В ночь с 6 на 7 сентября мы подошли к реке Серет. Весь световой день мы скрывались в прибрежном лесу. При этом только чудом нам удалось ускользнуть от внимания красноармейцев, которые прошли через этот лес. С наступлением ночи мы форсировали Серет вплавь, переправившись на западный берег реки. Также незамеченными нам удалось перебраться и через плотно охраняемое русскими шоссе Бузэу-Аджуд. После шоссе мы снова двигались по большому лесному массиву. К его западной границе мы подошли в ночь с 8 на 9 сентября. Здесь русские устроили сильный заслон, который должен был перехватывать остатки разбитых германских групп. Прорваться сквозь него было нереально. Поэтому в последующие ночи мы уклонились от него несколько севернее. Как и раньше, в течение светлого времени суток мы скрывались в лесах. Однажды мы столкнулись с русскими, при этом большая часть нашей группы в ужасе бежала. В ночь на 11 сентября нам, наконец, удалось миновать этот заслон. Затем мы снова повернули к юго-западу, незамеченными пересекли шоссе Бузэу-Онешти и на рассвете 12 сентября стояли на холме около населенного пункта Карактаул. Нигде вокруг не было видно лесов, само село было занято врагом, который мог нас заметить. Чтобы затруднить преследование, генерал принял решение разделить нашу группу, в которой еще было 25 человек. Со мной пошли девять бойцов. Времени на разговоры и рассуждения не оставалось. Мы договорились, куда кому идти. Генерал Бушенхаген решил двигаться со своей группой на северо-запад. Я со своими людьми предпочел направиться в западно-юго-западном направлении...»

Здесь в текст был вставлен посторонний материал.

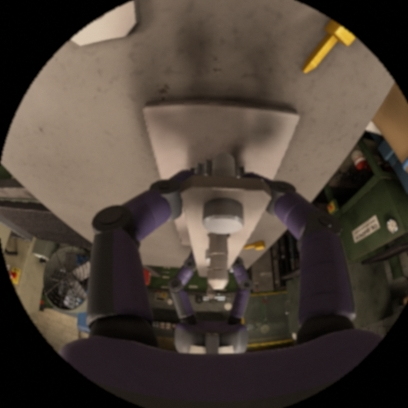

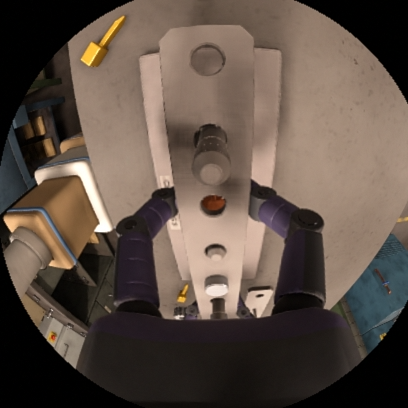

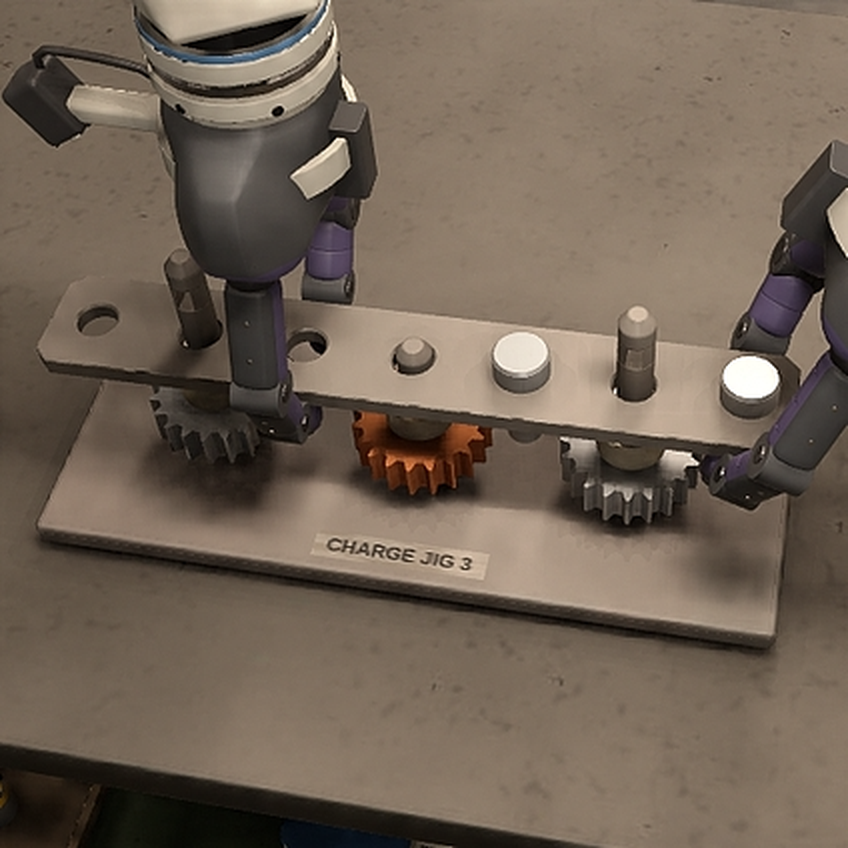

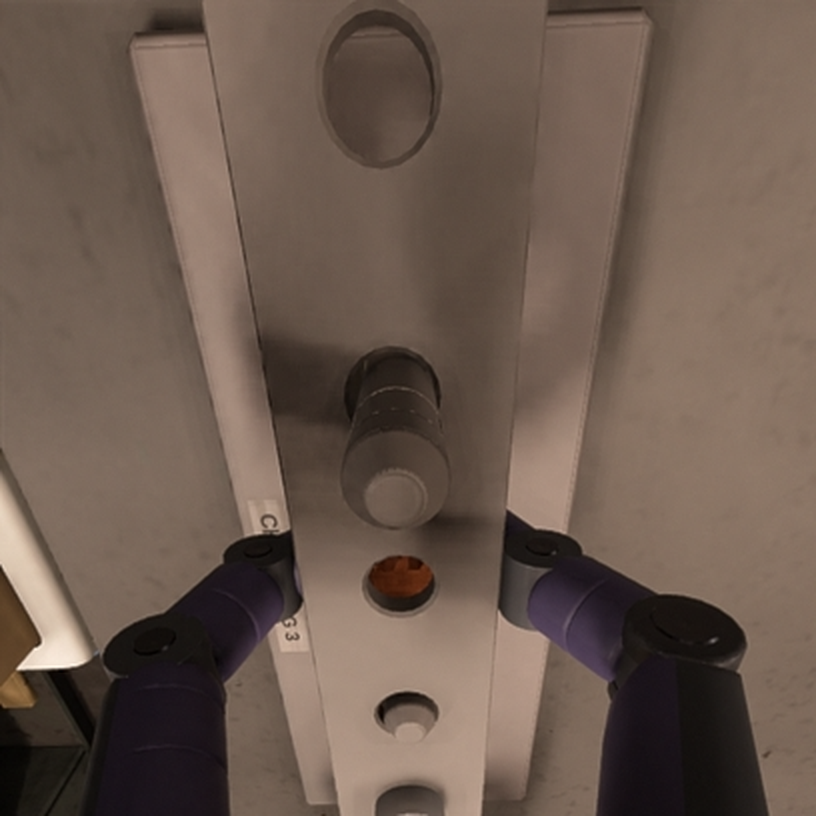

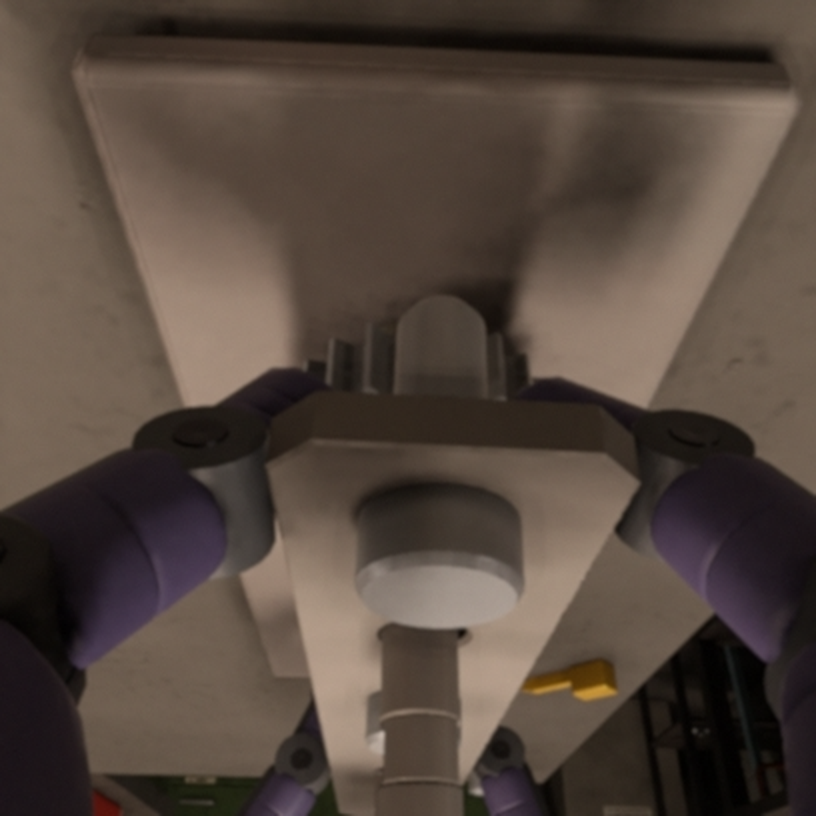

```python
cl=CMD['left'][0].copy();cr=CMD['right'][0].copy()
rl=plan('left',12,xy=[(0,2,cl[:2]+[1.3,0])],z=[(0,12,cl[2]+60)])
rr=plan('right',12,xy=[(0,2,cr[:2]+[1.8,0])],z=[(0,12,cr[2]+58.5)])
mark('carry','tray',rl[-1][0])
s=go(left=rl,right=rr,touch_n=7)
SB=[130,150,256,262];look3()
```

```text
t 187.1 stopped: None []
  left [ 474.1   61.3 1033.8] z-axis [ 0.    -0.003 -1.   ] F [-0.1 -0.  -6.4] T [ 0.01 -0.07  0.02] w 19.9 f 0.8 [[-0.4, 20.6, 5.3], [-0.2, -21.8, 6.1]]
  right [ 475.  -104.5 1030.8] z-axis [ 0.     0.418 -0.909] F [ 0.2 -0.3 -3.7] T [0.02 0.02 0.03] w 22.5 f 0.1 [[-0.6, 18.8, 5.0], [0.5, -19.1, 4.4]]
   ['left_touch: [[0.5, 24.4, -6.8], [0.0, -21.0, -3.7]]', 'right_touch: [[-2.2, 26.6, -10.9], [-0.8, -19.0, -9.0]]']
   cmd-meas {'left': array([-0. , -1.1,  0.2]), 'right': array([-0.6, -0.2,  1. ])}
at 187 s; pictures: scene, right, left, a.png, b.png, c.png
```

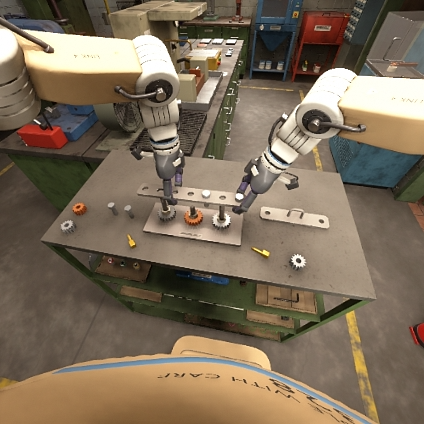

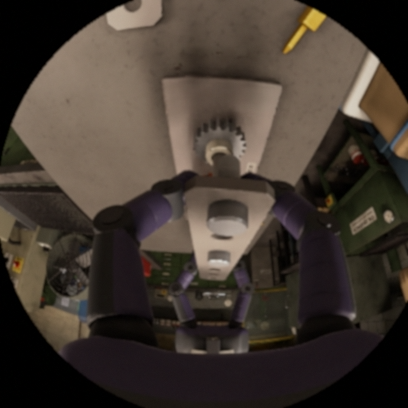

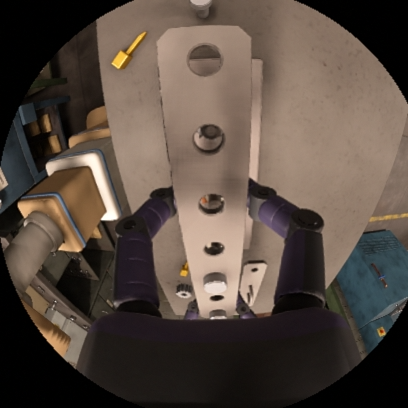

Капитан Платц (258-я пехотная дивизия)[146]:
«Пробившись через заслон русских (29 августа), мы быстро добрались до Бырлада, через который перебрались по неповрежденному мосту. Сопротивления неприятеля не было. Множество солдат, в основном пеших, и лишь немногие на мотоциклах, двигались на запад. Поскольку я располагал плавающим автомобилем-вездеходом, то поехал напрямик, не придерживаясь дороги. Около заболоченной низменности подсадил к себе офицера из штаба 370-й дивизии, который не мог идти из-за раны. Около 10.00 мы добрались до поселка Фолтешти. Перед деревней я заметил начальника штаба 258-й дивизии, который тоже двигался на запад. Он переговорил со своим коллегой из 376-й дивизии. Оба они согласились с тем, чтобы после двухчасового отдыха продвигаться дальше на запад в направлении на Кронштадт (Брашов. — Ред.). После окончания отдыха, во время которого солдаты продолжали подходить из района котла в Вуткани, я выехал из деревни вместе с начальником штаба 258-й дивизии в сопровождении еще восьми грузовиков в направлении Силистеи. Прибыв туда, мы узнали у местного населения, что русские войска уже двигаются по шоссе западнее Силистеи, однако в окрестностях их пока нет.

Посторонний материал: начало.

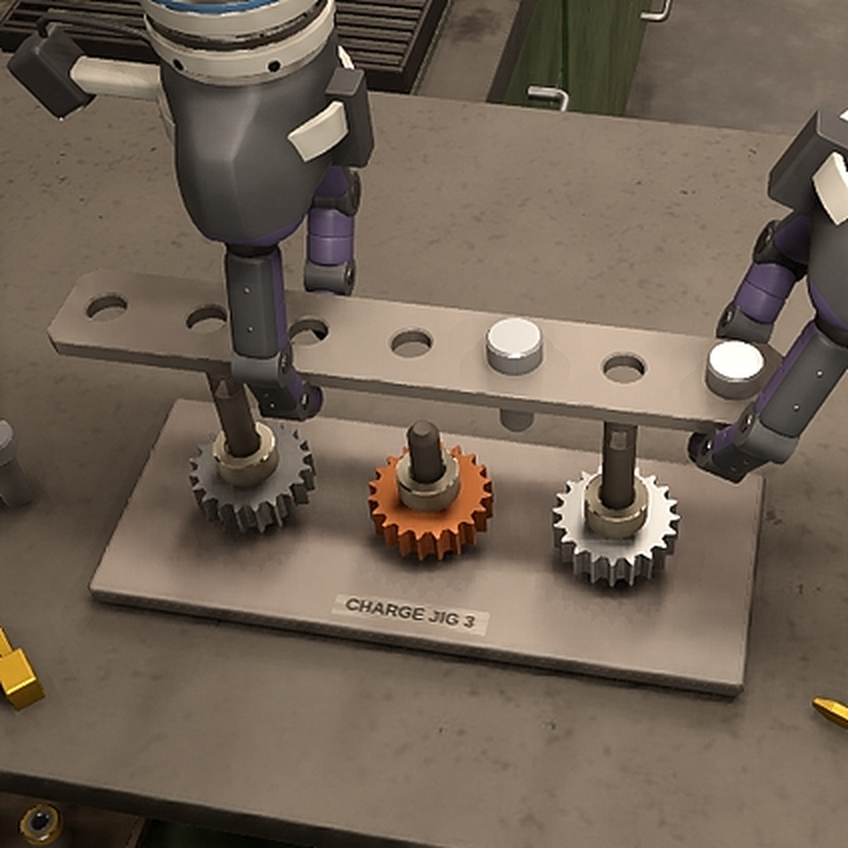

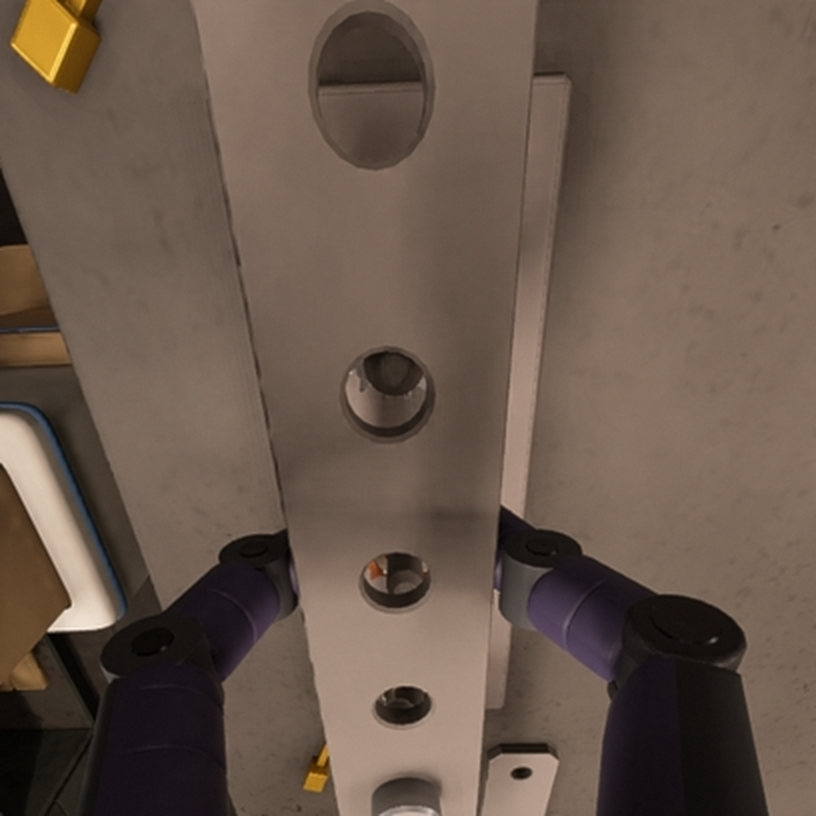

Мы ехали по шоссе, которое уходило из Силистеи на юг. Здесь на дороге нас внезапно атаковали русские. Завязалась краткая перестрелка, в результате которой наша группа, в которой было около тридцати человек, отогнала врага и смогла продолжать движение. Офицер штаба 370-й дивизии получил слепое пулевое ранение в спину, которое стало его восьмым ранением. Мы двинулись дальше, тем временем стало темнеть, а нам еще предстояло перебраться через реку Тутова. Русские часовые у деревни Погана нас не заметили, мост через реку также не охранялся, так что мы на южной окраине села Боджешти снова смогли отклониться в западном направлении. Затем мы переночевали в небольшом леске.

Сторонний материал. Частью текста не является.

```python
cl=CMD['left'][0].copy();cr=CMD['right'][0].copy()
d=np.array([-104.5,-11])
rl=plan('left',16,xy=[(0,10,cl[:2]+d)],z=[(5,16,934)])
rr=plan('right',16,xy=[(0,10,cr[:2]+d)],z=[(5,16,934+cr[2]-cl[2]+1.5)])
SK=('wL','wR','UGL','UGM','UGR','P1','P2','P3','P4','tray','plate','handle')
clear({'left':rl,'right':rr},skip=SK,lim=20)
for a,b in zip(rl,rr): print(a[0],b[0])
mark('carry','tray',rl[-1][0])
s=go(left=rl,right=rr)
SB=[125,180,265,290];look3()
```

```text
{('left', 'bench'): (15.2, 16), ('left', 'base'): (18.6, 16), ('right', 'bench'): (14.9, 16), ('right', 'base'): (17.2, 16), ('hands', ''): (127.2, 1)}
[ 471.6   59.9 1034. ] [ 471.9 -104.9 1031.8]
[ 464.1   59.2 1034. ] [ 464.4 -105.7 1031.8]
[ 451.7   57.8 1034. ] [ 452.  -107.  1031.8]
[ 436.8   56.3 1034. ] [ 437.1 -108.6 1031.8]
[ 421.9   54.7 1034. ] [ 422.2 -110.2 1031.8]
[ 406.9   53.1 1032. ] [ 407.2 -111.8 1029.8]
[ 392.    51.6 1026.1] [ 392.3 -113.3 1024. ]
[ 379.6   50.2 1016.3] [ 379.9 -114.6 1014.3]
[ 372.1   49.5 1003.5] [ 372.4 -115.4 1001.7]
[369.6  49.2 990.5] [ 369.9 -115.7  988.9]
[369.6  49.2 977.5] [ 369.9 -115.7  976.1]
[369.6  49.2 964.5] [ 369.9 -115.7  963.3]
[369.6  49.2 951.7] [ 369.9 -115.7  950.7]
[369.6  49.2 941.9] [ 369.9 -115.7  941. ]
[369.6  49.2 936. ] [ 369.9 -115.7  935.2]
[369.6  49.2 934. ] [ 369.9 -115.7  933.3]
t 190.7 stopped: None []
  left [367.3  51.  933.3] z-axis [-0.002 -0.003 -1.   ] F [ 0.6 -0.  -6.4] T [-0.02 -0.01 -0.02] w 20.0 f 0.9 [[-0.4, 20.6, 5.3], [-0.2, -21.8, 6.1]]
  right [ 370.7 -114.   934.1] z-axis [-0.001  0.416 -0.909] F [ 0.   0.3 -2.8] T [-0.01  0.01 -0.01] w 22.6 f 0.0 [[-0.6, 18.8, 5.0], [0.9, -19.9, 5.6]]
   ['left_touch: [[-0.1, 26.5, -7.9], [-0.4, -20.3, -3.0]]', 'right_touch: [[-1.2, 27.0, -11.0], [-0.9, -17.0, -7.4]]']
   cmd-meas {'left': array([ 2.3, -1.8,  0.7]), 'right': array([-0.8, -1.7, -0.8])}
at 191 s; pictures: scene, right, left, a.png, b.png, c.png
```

Неприятель установил за выходящими из котла в Вуткани разбитыми частями воздушное наблюдение, его штурмовики наносили по крупным группам удары с воздуха.
Утром 30 августа мы продолжили свое движение. Кормиться приходилось за счет запасов гражданского населения, которое относилось к нам дружественно. Румынские солдаты, которых мы встречали по дороге, частью были вооружены, а частью без оружия, но враждебности к нам не проявляли.
Желание у нас было только одно — как можно быстрее покинуть эти места, избежав внимания находившихся здесь советских частей. В лесу северо-западнее поселка Тавадарешти мы встретили нескольких румынских крестьян, которых мы расспросили о ситуации с мостами на Серете. От них узнали, что в районе села Богоаза должен сохраниться приличный мост. Сначала мы решили дождаться темноты. В течение этого времени встретили группу из тринадцати солдат 10-й моторизованной дивизии, которые под командованием одного обер-лейтенанта пробивались на запад. Мы отдали им карту в масштабе 1:300 000.
Около 20.00 мы подъехали к Сирету, но упомянутого местными моста через него не обнаружили. Поэтому мы двинулись по очень хорошему шоссе, которое шло восточнее Серета с северо-запада на юго-восток, и вскоре увидели пребывавший в отличном состоянии и неохраняемый мост, по которому и перебрались на другую сторону. В низовьях Серета мы тоже не наблюдали передвижения неприятеля. Незадолго до железнодорожного моста шедшая передо мной машина — я вел четвертую в группе — внезапно остановилась. Мы все заглушили моторы и прислушались. Примерно в 150 метрах от нас было слышно, как по какому-то поводу веселятся русские. Первой из наших машин нигде видно не было. Здесь выяснилось, что у второго грузовика закончилось горючее. Его экипаж теперь должен был следовать дальше на запад уже пешком. Мы были неподалеку от железнодорожного моста и в непосредственной близости от шоссе Бузэу-Аджуд. Там, где нужная нам проселочная дорога вливалась в шоссе, находился русский часовой, который оказался внимательным и выстрелил по шедшей впереди моей машине. Я понесся от него с самой большой скоростью, которую только мог выжать, обогнал несколько вражеских орудий и, наконец, свернул на обочину в кукурузное поле. Здесь закончилось горючее и у нашей машины. Мы привели ее в негодность и пешком двинулись в западном направлении. У меня еще оставались компас и карта в масштабе 1:300 000, ориентироваться по которым было довольно трудно, а позднее, в горах, и вовсе невозможно. Сколько-нибудь существенной еды у нас долго не было, так что питаться приходилось главным образом виноградом и водой. В лесу северо-восточнее Боршани мы переночевали.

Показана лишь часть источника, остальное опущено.